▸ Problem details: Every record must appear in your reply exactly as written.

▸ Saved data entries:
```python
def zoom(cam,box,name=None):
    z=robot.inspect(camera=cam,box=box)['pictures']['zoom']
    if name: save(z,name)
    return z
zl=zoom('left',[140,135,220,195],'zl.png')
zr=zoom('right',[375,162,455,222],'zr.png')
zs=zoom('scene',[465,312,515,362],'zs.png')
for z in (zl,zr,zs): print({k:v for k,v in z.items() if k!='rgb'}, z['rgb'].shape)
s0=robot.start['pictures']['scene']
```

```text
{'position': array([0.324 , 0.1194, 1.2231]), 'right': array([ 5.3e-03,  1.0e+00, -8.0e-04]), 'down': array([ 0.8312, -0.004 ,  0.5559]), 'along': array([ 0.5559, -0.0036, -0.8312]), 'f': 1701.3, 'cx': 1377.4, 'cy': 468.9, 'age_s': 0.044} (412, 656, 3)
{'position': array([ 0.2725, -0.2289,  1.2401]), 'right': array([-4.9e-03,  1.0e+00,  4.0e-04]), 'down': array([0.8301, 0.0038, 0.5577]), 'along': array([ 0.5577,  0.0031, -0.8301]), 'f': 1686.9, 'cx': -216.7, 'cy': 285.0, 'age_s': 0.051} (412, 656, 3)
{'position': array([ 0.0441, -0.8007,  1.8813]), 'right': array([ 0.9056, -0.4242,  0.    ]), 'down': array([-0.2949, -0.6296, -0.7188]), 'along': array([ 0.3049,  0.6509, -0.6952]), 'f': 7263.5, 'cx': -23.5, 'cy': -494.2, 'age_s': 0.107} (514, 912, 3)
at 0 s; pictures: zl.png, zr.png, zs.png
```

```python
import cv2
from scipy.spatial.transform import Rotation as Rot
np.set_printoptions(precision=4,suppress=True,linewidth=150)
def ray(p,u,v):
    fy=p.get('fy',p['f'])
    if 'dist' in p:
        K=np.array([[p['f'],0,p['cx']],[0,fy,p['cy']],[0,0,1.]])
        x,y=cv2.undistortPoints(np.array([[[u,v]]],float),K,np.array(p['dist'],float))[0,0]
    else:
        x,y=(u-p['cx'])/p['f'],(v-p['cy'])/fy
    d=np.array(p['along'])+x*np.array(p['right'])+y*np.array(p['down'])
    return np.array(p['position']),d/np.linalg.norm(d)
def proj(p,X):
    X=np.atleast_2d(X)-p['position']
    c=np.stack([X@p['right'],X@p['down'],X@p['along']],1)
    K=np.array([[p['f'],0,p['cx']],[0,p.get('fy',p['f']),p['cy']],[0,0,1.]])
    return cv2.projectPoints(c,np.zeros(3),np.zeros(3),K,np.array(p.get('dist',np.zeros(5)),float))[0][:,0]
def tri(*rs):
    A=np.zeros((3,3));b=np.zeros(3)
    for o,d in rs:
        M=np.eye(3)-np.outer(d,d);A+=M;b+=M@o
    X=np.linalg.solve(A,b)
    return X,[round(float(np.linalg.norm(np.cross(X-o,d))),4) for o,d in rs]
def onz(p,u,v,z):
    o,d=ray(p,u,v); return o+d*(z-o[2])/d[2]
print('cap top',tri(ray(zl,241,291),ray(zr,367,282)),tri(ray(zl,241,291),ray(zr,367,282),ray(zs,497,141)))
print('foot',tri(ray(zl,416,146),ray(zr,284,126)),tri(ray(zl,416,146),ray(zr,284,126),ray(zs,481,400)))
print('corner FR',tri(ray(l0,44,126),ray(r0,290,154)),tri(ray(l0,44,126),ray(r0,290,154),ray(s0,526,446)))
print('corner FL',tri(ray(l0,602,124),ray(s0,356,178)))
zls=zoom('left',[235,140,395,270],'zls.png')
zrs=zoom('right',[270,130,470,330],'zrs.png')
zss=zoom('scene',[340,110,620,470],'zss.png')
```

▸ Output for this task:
```python
def zoom(cam,box,name=None):
    z=robot.inspect(camera=cam,box=box)['pictures']['zoom']
    if name: save(z,name)
    return z
zl=zoom('left',[140,135,220,195],'zl.png')
zr=zoom('right',[375,162,455,222],'zr.png')
zs=zoom('scene',[465,312,515,362],'zs.png')
for z in (zl,zr,zs): print({k:v for k,v in z.items() if k!='rgb'}, z['rgb'].shape)
s0=robot.start['pictures']['scene']
```

```text
{'position': array([0.324 , 0.1194, 1.2231]), 'right': array([ 5.3e-03,  1.0e+00, -8.0e-04]), 'down': array([ 0.8312, -0.004 ,  0.5559]), 'along': array([ 0.5559, -0.0036, -0.8312]), 'f': 1701.3, 'cx': 1377.4, 'cy': 468.9, 'age_s': 0.044} (412, 656, 3)
{'position': array([ 0.2725, -0.2289,  1.2401]), 'right': array([-4.9e-03,  1.0e+00,  4.0e-04]), 'down': array([0.8301, 0.0038, 0.5577]), 'along': array([ 0.5577,  0.0031, -0.8301]), 'f': 1686.9, 'cx': -216.7, 'cy': 285.0, 'age_s': 0.051} (412, 656, 3)
{'position': array([ 0.0441, -0.8007,  1.8813]), 'right': array([ 0.9056, -0.4242,  0.    ]), 'down': array([-0.2949, -0.6296, -0.7188]), 'along': array([ 0.3049,  0.6509, -0.6952]), 'f': 7263.5, 'cx': -23.5, 'cy': -494.2, 'age_s': 0.107} (514, 912, 3)
at 0 s; pictures: zl.png, zr.png, zs.png
```

```python
import cv2
from scipy.spatial.transform import Rotation as Rot
np.set_printoptions(precision=4,suppress=True,linewidth=150)
def ray(p,u,v):
    fy=p.get('fy',p['f'])
    if 'dist' in p:
        K=np.array([[p['f'],0,p['cx']],[0,fy,p['cy']],[0,0,1.]])
        x,y=cv2.undistortPoints(np.array([[[u,v]]],float),K,np.array(p['dist'],float))[0,0]
    else:
        x,y=(u-p['cx'])/p['f'],(v-p['cy'])/fy
    d=np.array(p['along'])+x*np.array(p['right'])+y*np.array(p['down'])
    return np.array(p['position']),d/np.linalg.norm(d)
def proj(p,X):
    X=np.atleast_2d(X)-p['position']
    c=np.stack([X@p['right'],X@p['down'],X@p['along']],1)
    K=np.array([[p['f'],0,p['cx']],[0,p.get('fy',p['f']),p['cy']],[0,0,1.]])
    return cv2.projectPoints(c,np.zeros(3),np.zeros(3),K,np.array(p.get('dist',np.zeros(5)),float))[0][:,0]
def tri(*rs):
    A=np.zeros((3,3));b=np.zeros(3)
    for o,d in rs:
        M=np.eye(3)-np.outer(d,d);A+=M;b+=M@o
    X=np.linalg.solve(A,b)
    return X,[round(float(np.linalg.norm(np.cross(X-o,d))),4) for o,d in rs]
def onz(p,u,v,z):
    o,d=ray(p,u,v); return o+d*(z-o[2])/d[2]
print('cap top',tri(ray(zl,241,291),ray(zr,367,282)),tri(ray(zl,241,291),ray(zr,367,282),ray(zs,497,141)))
print('foot',tri(ray(zl,416,146),ray(zr,284,126)),tri(ray(zl,416,146),ray(zr,284,126),ray(zs,481,400)))
print('corner FR',tri(ray(l0,44,126),ray(r0,290,154)),tri(ray(l0,44,126),ray(r0,290,154),ray(s0,526,446)))
print('corner FL',tri(ray(l0,602,124),ray(s0,356,178)))
zls=zoom('left',[235,140,395,270],'zls.png')
zrs=zoom('right',[270,130,470,330],'zrs.png')
zss=zoom('scene',[340,110,620,470],'zss.png')
```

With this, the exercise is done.